Setiap dari keempat makhluk itu mempunyai empat muka: muka yang pertama ialah muka kerub, yang kedua muka manusia, yang ketiga muka singa, dan yang keempat muka rajawali.
Ayat Yehezkiel 10:14 memberikan deskripsi yang luar biasa mengenai makhluk-makhluk surgawi yang dilihat oleh nabi Yehezkiel dalam penglihatan Ilahi. Penglihatan ini bukan sekadar gambaran visual, melainkan sebuah wahyu yang kaya makna simbolis tentang hadirat Allah dan karya-Nya. Makhluk-makhluk ini, yang disebut sebagai "kerub" dalam ayat ini dan dalam konteks Kitab Suci lainnya, memiliki empat muka yang berbeda: muka kerub (yang sering diartikan sebagai muka manusia atau anak), muka singa, muka kerub (yang kadang diterjemahkan sebagai kerub atau lembu), dan muka rajawali. Kombinasi wajah-wajah ini melambangkan berbagai aspek kekuatan, kebijaksanaan, kecepatan, dan keberanian yang bersumber dari Allah sendiri.
Setiap muka pada makhluk surgawi ini mengandung makna profetik yang mendalam. Muka manusia mewakili kecerdasan, pemahaman, dan aspek rasional dari keberadaan ilahi. Ini menunjukkan bahwa Allah adalah pribadi yang berpikir, berkomunikasi, dan peduli terhadap manusia. Muka singa melambangkan kekuasaan, keberanian, dan otoritas kerajaan. Singa adalah raja hutan, yang mencerminkan kuasa Allah yang tak tertandingi atas segala ciptaan. Muka kerub (atau terkadang lembu) seringkali dikaitkan dengan pelayanan, kesetiaan, dan kekuatan dalam pekerjaan. Ini menunjukkan dedikasi makhluk surgawi dalam melaksanakan kehendak Allah. Terakhir, muka rajawali melambangkan kecepatan, pandangan jauh ke depan, dan kemampuan untuk terbang tinggi di atas segala sesuatu. Ini mengindikasikan kemahatahuan Allah dan kecepatan-Nya dalam bertindak serta kemuliaan-Nya yang melambung tinggi.
Kombinasi keempat muka ini pada satu makhluk menunjukkan kesempurnaan dan kelengkapan dalam karakter serta karya Allah. Keempat makhluk ini bergerak bersama, dan mereka memiliki "roda-roda" yang bersamaan dengan mereka, yang juga penuh dengan mata, melambangkan pengawasan Allah yang menyeluruh dan pergerakan-Nya yang penuh hikmat di seluruh bumi. Penglihatan ini muncul saat Bait Suci di Yerusalem akan dihancurkan, dan Allah melalui Yehezkiel ingin menunjukkan bahwa meskipun kemuliaan-Nya meninggalkan tempat itu karena dosa umat-Nya, Dia tetap hadir dan berdaulat.
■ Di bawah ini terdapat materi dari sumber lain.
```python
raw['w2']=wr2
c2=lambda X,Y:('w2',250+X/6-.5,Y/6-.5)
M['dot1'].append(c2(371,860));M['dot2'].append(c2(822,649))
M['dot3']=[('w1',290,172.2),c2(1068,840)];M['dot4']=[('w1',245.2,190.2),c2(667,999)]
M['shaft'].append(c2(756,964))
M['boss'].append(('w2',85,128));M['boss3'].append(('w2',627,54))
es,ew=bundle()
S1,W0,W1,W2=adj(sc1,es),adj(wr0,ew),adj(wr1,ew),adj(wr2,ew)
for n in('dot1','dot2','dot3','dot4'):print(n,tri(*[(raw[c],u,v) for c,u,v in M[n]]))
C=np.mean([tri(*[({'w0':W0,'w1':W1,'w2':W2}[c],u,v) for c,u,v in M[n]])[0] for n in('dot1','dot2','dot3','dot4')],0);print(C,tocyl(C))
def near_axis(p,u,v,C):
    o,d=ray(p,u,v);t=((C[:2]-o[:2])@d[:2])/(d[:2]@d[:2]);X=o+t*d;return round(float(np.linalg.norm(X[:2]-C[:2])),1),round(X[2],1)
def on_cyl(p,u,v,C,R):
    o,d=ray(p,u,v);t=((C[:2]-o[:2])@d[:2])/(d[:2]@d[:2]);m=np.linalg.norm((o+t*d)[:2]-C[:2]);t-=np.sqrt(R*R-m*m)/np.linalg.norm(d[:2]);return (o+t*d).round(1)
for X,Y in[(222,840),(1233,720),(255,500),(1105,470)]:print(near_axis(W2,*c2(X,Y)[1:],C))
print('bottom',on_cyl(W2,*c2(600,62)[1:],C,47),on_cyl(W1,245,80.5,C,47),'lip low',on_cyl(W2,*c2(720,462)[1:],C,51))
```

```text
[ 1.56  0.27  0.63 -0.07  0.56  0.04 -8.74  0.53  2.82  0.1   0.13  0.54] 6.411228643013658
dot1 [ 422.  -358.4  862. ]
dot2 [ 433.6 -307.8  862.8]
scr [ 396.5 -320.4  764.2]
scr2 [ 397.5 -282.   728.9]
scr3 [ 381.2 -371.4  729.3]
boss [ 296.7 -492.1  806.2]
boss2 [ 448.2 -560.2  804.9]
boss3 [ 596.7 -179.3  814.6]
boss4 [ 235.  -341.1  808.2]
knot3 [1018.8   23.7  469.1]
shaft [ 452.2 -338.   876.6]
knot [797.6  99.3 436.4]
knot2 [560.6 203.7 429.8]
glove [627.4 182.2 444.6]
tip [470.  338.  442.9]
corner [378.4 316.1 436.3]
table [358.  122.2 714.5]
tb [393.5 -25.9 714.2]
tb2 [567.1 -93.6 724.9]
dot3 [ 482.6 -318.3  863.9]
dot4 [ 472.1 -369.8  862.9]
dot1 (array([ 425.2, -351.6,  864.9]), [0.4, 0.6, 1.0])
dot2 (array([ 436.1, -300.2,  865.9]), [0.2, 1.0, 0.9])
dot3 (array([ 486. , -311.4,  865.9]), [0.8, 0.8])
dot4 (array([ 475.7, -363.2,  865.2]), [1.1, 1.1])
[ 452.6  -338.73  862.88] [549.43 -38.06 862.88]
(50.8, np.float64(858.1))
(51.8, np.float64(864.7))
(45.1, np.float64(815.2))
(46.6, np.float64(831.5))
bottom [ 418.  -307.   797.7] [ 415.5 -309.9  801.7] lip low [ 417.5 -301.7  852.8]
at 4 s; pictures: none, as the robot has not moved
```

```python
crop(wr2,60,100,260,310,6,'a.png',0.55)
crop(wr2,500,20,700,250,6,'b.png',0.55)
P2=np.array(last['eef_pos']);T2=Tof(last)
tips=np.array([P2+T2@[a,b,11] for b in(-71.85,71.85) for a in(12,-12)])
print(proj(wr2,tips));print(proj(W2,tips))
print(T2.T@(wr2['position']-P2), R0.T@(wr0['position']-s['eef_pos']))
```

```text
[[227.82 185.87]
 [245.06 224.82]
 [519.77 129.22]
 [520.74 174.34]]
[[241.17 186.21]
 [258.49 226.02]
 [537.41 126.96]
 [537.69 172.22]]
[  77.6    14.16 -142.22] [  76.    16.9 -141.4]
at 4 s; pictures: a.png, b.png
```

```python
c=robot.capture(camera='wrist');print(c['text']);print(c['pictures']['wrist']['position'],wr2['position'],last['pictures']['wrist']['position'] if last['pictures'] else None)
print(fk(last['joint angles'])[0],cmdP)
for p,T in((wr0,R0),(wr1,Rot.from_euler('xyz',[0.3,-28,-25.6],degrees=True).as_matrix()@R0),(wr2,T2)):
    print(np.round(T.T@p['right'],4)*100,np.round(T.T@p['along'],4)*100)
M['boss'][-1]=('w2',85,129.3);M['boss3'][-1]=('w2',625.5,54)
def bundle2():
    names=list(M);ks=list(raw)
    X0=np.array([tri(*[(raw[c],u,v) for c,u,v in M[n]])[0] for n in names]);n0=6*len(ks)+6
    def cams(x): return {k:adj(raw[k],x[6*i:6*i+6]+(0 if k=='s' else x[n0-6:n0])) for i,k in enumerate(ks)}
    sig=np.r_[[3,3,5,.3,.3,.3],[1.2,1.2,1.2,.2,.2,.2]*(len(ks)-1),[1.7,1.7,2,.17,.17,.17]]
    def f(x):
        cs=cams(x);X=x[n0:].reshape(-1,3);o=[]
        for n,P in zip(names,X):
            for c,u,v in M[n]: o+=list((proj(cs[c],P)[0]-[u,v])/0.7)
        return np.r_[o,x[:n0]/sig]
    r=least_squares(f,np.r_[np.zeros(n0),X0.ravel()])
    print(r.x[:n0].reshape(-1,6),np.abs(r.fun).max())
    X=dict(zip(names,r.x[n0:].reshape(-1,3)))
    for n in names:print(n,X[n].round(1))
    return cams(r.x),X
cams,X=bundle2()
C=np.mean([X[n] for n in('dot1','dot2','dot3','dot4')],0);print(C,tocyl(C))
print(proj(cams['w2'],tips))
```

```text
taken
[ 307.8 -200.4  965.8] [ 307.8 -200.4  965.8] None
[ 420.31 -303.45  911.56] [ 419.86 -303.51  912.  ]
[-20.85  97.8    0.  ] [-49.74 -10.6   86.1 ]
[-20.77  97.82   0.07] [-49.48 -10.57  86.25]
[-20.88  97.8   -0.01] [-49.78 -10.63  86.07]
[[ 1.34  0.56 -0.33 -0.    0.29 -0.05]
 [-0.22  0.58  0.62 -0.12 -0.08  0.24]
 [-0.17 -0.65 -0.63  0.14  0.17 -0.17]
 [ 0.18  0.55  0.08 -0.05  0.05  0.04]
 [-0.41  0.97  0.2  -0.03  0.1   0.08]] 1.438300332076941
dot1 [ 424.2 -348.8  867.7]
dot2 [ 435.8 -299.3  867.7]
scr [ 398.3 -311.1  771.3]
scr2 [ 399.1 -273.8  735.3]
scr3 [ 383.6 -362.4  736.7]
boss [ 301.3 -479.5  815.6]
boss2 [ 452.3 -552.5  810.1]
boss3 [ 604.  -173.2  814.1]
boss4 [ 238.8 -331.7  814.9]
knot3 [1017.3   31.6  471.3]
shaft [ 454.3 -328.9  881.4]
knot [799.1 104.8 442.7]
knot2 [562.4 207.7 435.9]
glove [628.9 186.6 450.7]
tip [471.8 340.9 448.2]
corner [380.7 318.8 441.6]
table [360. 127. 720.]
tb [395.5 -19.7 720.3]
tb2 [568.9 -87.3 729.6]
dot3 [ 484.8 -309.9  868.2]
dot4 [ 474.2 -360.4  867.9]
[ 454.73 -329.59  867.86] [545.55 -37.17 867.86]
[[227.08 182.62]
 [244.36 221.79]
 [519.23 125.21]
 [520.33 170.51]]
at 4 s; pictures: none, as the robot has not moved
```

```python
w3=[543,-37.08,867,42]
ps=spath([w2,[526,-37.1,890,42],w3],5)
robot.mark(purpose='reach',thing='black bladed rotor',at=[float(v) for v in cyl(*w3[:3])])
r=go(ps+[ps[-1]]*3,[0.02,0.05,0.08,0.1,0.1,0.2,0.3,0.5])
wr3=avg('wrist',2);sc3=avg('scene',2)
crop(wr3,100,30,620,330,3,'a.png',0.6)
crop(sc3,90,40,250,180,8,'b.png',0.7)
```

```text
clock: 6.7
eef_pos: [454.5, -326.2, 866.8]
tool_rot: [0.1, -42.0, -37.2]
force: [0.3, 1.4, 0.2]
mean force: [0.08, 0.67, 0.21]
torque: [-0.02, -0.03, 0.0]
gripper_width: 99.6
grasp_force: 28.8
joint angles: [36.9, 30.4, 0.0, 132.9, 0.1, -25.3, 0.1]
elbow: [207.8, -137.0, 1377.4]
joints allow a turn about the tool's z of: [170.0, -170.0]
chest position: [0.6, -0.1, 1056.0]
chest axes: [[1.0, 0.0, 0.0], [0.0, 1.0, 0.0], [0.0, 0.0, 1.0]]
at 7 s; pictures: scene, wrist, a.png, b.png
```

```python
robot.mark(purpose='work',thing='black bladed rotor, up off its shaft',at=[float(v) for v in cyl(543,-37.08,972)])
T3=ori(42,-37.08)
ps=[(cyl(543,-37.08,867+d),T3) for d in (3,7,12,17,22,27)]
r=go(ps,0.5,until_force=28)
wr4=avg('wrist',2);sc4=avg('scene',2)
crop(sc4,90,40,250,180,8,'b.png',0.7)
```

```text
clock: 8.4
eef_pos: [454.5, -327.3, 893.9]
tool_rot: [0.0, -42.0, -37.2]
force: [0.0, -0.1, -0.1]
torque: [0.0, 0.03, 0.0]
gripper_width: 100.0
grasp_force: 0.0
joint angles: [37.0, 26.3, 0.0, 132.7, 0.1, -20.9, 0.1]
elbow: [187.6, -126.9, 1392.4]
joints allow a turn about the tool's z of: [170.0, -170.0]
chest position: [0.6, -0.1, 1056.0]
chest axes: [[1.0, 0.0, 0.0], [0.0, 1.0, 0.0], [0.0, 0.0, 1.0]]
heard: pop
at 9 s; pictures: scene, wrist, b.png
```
Yehezkiel 10:14 mengingatkan kita bahwa Allah bukan hanya Allah yang transenden, yang jauh di atas segalanya, tetapi juga Allah yang imanen, yang dekat dan bekerja melalui Roh-Nya. Keempat wajah ini bisa juga dilihat sebagai representasi dari kepenuhan Roh Kudus yang memungkinkan umat Allah untuk berpikir dengan jernih (manusia), berani menghadapi tantangan (singa), melayani dengan setia (kerub/lembu), dan memiliki visi ilahi (rajawali). Kehadiran makhluk-makhluk surgawi ini di sekitar takhta Allah menegaskan kesucian-Nya, kemuliaan-Nya, dan keadilan-Nya. Mereka adalah utusan-Nya yang senantiasa menjaga dan melaksanakan perintah-Nya dengan tak kenal lelah.
Dalam konteks pelayanan dan kehidupan rohani, penglihatan ini menjadi sumber inspirasi. Kita dipanggil untuk mencerminkan aspek-aspek dari sifat Ilahi ini dalam kehidupan kita. Melalui kuasa Roh Kudus, kita dapat diperlengkapi untuk menghadapi kesulitan dengan keberanian singa, untuk berpikir dan bertindak dengan hikmat manusia, untuk melayani sesama dengan kesetiaan, dan untuk melihat tujuan ilahi dalam segala hal. Yehezkiel 10:14 bukan sekadar narasi kuno, melainkan undangan untuk memahami kedalaman dan keluasan karya Allah yang terus berlangsung di dunia.